By optimizing the pulse voltage waveform, the operating frequency of the device can be further improved by using the superposed direct current pulse waveform for driving.

The cold cathode flat-plate pulse X-ray source has simple preparation process, better addressable rapid pulse X-ray emission capability and important application prospect in the fields of X-ray imaging, deep space X-ray communication and the like as the flat-plate X-ray pulse source.

Drawings

FIG. 1 is a schematic diagram of a fast-response cold-cathode flat-plate pulse X-ray source according to the present invention;

FIG. 2 is a cross-sectional view of a left side view of a cold cathode electron source substrate in a fast-response cold cathode flat-plate pulsed X-ray source according to the present invention;

FIG. 3 is a front view of a cold cathode electron source substrate in a fast-response cold cathode flat-plate pulsed X-ray source according to the present invention;

FIG. 4 is a schematic diagram of a top view of a cold cathode electron source substrate in a fast-response cold cathode flat-plate pulsed X-ray source according to the present invention;

FIG. 5 is a flow chart of a process for fabricating a metal anode substrate in a fast-response cold-cathode flat-plate pulsed X-ray source according to the present invention;

FIG. 6 is a flow chart of a method for manufacturing a cold cathode electron source substrate in a fast-response cold cathode flat-plate pulsed X-ray source according to the present invention;

FIG. 7 is a resistance-capacitance equivalent circuit of a single lattice area in a cold cathode electron source substrate in a cold cathode flat pulse X-ray source with fast response according to the present invention;

FIG. 8 is a cross-sectional view showing the structure of a cold cathode electron source substrate of a conventional structure in which a cathode is located above a substrate;

FIG. 9 is a schematic diagram showing the comparison of waveforms of the superimposed DC pulse driving method and the normal pulse driving method according to the present invention;

description of the reference numerals

The device comprises a bottom strip-shaped cathode electrode 1, a cathode insulating substrate 2, an etched through hole 3, a top annular grid electrode 4, a top cathode electrode 5, a growth source film 6, a reacted growth source film 7, a nanowire cold cathode 8, an isolator 9, an oxidation protection layer film 10, a target layer film 11, a buffer layer film 12, an anode insulating substrate 13 and an insulating layer film 14.

Detailed Description

The present invention will be further described with reference to the following embodiments.

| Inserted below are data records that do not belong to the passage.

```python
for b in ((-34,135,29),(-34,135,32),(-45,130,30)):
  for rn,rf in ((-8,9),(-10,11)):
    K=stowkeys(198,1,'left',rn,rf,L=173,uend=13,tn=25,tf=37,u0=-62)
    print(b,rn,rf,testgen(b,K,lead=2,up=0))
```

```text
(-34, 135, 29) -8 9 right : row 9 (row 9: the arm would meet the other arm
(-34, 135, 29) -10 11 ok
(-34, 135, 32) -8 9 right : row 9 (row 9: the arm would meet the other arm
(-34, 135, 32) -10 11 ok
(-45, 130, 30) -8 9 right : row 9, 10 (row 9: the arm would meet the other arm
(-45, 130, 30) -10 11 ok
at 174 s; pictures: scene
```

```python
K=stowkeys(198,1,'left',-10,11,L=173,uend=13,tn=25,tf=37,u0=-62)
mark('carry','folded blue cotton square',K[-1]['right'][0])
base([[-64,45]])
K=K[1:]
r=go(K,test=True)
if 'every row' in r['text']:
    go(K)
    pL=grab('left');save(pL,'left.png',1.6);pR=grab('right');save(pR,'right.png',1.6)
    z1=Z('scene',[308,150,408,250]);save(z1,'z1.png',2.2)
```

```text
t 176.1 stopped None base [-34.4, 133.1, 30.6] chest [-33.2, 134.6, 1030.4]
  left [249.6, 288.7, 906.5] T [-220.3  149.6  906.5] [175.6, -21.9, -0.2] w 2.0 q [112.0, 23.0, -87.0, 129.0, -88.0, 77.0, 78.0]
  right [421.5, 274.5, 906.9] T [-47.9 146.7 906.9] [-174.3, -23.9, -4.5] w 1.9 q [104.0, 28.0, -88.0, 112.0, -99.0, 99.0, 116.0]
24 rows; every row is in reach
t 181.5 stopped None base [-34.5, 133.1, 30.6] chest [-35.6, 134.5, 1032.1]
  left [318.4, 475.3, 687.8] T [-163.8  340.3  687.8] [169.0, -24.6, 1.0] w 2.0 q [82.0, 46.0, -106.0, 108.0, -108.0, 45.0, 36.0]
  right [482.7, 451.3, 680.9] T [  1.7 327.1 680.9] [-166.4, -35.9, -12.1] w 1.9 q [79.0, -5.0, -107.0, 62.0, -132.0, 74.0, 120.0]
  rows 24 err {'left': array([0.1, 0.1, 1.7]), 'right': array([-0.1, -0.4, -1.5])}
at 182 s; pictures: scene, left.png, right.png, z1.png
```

The same or similar reference numerals in the drawings of the embodiments of the present invention correspond to the same or similar components; in the description of the present invention, it is to be understood that the terms "upper", "lower", "left", "right", "top", "bottom", "inner", "outer", and the like, if any, are used in the orientations and positional relationships indicated in the drawings only for the convenience of describing the present invention and simplifying the description, but not for indicating or implying that the referred device or element must have a specific orientation, be constructed in a specific orientation, and be operated, and therefore the terms describing the positional relationships in the drawings are used for illustrative purposes only and are not to be construed as limiting the present patent.

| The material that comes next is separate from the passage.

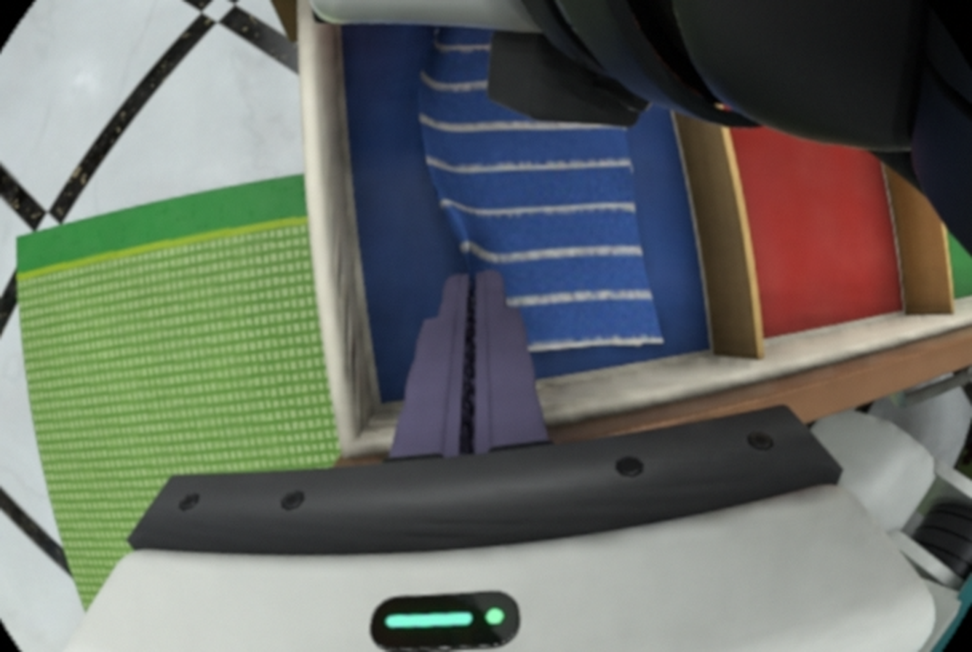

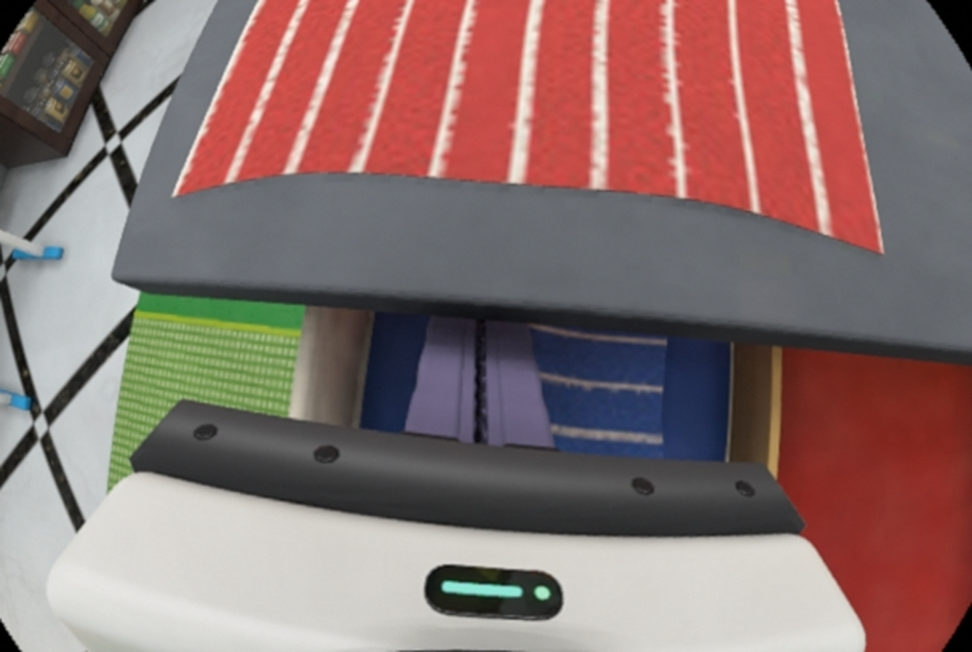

Furthermore, if the terms "first," "second," and the like are used for descriptive purposes only, they are used for mainly distinguishing different devices, elements or components (the specific types and configurations may be the same or different), and they are not used for indicating or implying relative importance or quantity among the devices, elements or components, but are not to be construed as indicating or implying relative importance.